When turning sixty, Archie had decided to stop looking for love. It had brought him nothing but trouble and preferred to live in peace in his farm, surrounded by helpers and workers that liked his company and that sometimes talked to him about the problems they had or about general issued that everyone had on their mind. Of course, he still liked to look at women but he had no intention of taking any of them as a bride. Anyway, he thought his looks had passed, being a thing of his early days so even if he wanted; looking for a companion would be very difficult.

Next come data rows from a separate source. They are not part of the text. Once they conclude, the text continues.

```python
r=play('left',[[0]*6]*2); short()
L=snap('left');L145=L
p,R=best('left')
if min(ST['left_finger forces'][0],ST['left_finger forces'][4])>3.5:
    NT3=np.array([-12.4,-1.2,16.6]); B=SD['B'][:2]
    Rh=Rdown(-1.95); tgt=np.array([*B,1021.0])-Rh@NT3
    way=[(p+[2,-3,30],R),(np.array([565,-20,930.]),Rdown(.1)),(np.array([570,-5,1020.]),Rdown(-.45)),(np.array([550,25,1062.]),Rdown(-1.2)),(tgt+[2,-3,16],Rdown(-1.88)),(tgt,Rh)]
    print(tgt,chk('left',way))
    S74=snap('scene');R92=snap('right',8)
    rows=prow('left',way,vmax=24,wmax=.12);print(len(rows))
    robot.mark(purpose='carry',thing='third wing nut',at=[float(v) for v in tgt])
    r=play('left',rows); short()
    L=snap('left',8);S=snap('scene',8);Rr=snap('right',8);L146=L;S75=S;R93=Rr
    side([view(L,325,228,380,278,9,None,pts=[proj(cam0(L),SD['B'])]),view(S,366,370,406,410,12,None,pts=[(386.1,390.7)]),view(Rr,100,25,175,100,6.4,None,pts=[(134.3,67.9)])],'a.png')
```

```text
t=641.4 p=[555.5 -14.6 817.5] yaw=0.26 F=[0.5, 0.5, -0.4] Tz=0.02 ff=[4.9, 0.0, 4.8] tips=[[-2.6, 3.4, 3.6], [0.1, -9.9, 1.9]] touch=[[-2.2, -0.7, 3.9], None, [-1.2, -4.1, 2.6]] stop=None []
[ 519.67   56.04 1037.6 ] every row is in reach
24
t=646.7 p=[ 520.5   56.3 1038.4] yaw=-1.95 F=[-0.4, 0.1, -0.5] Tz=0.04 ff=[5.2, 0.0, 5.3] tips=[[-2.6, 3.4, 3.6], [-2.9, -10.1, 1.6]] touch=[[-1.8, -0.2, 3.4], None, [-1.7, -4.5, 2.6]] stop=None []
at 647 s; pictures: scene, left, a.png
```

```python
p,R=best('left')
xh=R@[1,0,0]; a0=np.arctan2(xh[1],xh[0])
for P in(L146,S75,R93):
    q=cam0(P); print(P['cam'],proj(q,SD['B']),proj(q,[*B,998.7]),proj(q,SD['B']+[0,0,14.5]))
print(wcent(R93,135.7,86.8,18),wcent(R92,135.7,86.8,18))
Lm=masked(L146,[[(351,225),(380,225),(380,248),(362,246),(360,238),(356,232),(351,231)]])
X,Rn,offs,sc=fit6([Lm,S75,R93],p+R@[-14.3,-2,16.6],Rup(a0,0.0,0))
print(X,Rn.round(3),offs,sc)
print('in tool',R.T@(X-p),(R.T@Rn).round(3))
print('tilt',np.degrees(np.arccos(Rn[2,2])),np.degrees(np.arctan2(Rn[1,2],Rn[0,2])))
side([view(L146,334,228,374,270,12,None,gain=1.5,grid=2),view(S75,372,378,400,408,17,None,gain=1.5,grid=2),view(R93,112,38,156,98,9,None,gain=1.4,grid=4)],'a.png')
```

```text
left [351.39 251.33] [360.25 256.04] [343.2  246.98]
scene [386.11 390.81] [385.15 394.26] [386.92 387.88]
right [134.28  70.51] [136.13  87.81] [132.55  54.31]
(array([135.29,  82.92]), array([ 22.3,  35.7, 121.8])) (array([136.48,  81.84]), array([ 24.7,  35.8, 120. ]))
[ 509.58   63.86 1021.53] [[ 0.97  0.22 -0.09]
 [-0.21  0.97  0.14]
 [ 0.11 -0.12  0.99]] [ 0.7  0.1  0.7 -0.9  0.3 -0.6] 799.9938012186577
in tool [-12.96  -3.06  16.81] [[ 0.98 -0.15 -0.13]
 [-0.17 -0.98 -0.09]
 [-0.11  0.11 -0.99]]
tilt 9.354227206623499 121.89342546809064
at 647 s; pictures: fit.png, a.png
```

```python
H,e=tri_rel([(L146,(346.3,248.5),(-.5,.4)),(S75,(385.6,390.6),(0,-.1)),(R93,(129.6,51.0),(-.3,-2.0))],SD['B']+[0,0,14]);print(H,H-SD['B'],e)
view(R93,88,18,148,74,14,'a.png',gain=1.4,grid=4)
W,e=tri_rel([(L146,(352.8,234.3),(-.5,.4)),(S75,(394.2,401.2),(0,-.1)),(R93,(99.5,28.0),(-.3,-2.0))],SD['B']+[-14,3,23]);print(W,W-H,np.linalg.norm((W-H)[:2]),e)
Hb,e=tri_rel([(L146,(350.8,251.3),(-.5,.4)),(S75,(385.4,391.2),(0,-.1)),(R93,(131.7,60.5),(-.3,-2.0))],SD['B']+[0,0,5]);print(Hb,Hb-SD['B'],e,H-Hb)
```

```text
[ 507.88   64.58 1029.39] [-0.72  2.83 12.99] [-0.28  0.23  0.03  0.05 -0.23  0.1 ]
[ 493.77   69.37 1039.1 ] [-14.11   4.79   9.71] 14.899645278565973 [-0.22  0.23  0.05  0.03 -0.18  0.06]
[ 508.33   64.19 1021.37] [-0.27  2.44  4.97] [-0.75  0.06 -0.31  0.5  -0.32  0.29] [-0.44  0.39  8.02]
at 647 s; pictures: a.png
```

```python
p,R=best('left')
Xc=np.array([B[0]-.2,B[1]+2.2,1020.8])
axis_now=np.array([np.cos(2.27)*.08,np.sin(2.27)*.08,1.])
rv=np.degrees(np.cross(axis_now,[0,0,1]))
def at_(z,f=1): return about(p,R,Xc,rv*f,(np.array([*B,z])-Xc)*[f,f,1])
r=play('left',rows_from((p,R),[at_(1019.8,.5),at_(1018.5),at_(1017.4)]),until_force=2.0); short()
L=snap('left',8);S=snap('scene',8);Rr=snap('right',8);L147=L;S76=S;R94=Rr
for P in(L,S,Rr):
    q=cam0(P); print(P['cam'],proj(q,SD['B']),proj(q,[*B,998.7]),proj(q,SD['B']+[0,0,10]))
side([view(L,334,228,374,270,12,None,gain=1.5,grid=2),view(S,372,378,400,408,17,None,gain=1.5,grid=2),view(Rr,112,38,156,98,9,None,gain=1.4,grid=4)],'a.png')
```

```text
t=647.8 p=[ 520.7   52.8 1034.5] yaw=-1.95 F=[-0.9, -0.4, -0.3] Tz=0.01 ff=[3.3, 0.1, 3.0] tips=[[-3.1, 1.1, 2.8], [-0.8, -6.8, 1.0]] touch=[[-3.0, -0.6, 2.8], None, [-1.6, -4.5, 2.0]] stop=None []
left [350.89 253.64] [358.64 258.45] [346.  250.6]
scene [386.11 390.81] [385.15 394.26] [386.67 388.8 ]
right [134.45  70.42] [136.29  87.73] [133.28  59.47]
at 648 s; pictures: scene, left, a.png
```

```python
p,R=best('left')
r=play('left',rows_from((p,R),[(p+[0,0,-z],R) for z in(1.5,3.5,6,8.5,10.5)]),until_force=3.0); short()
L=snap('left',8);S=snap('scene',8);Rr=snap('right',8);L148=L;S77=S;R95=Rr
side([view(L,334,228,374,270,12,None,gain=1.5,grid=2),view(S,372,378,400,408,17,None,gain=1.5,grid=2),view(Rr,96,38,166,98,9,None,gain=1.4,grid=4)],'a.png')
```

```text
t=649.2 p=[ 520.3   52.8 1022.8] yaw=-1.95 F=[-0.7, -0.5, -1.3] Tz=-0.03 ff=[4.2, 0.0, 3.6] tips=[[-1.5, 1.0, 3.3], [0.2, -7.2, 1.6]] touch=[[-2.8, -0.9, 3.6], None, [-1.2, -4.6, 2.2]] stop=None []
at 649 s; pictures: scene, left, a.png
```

 The thing that made him happier than anything else was walking his farm, seeing the workers do their job and feeling the scent of so many fruits. He would take a small bag with him and walk to the edge of the farm, which now reached a cliff overlooking the sea. He would sit there and take out of his bag a bottle of orange juice and picture of his parents. He always remembered the first time they came here and knew how proud they both were of what he had done with his life. The way they looked all over was like seeing children in a candy store, in a really huge candy store.


 He realized that precisely was the greatest achievement of his life. Not the farm itself, not his children or the millions of dollars won with the fruits and the juices, not even all that he owned. It was the fact that he made his parents proud and happy. It should be every son or daughter’s goal to make their parents smile and he knew he had achieved that. Unfortunately, he would never get to be proud of his children, as he didn’t even know them. He regretted it for a long time but then, he just didn’t care.